Kwok Ken Doh, one of those who came for the reunion from Canada, China, New Zealand, the United Kingdom and the United States, says: “Having left Singapore 50 years ago and with the perspective of an outsider, I was impressed by the achievements of many, and that seems to mirror the tremendous changes and progress of Singapore itself. You can be very proud of yourselves. More prosaically, many people were little changed physically and were instantly recognisable as they walked through the door. Success, I believe, is in large part due to our good fortune in having had a good education at ACS (I still appreciate Latin!).”

The 65 sexagenarians who attended the reunion have Tony Chan Wing Khei and his team to thank for getting us together. Thanks, too, to the former classmates who were not just attendees but also sponsors.

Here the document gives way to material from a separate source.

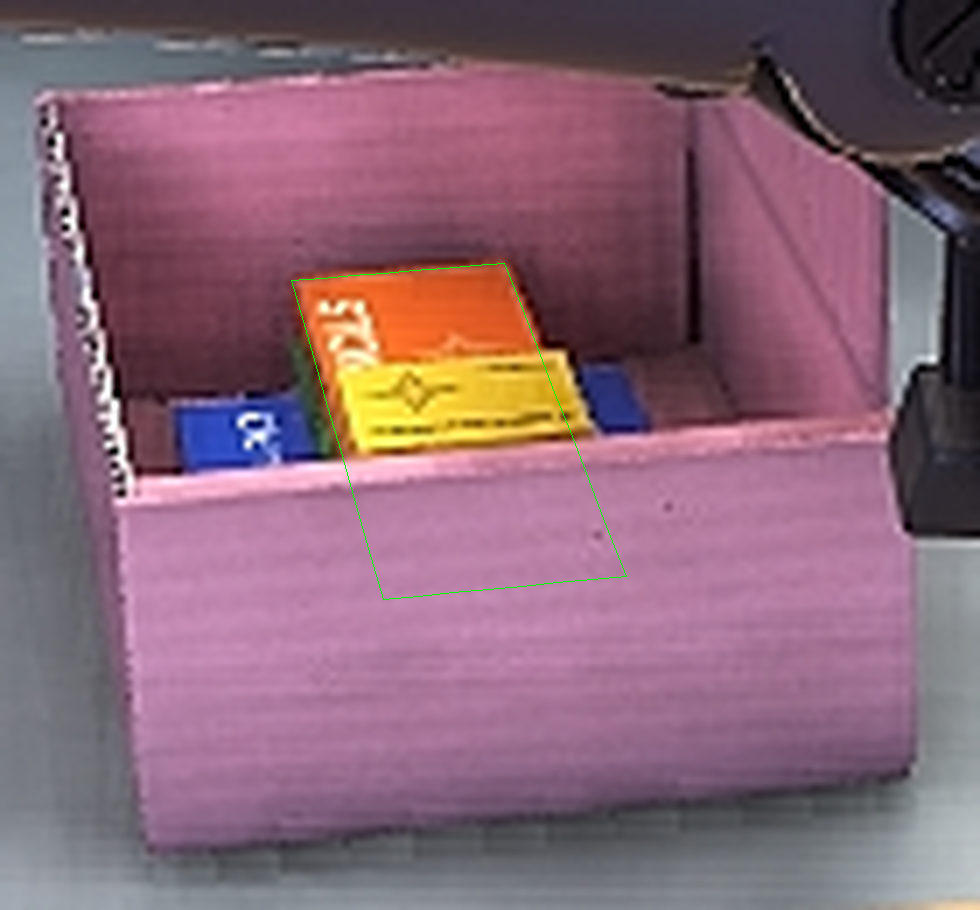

Most of us have been friends for over 60 years, meeting for the first time in ACS Coleman Street in that distant year 1946. We were in Primary One then. ACS Barker Road was where we parted company as classmates in 1956. But we remained friends. Some of us lingered on in Barker Road for a couple more years, befriending the pre-U girls. After 18/05/06, we now have refreshed memories plus a CD of photographs and video jointly produced by Edwin Tan, Alan Lau and Freddy E. It is awesome that the images come with the memorable music and lyrics of What A Wonderful World. Because it has been a wonderful life, too, and we are really saying “I love you” to our alma mater, our former classmates & lifelong friends, our ACS teachers and principals, and all ACSians past, present and future.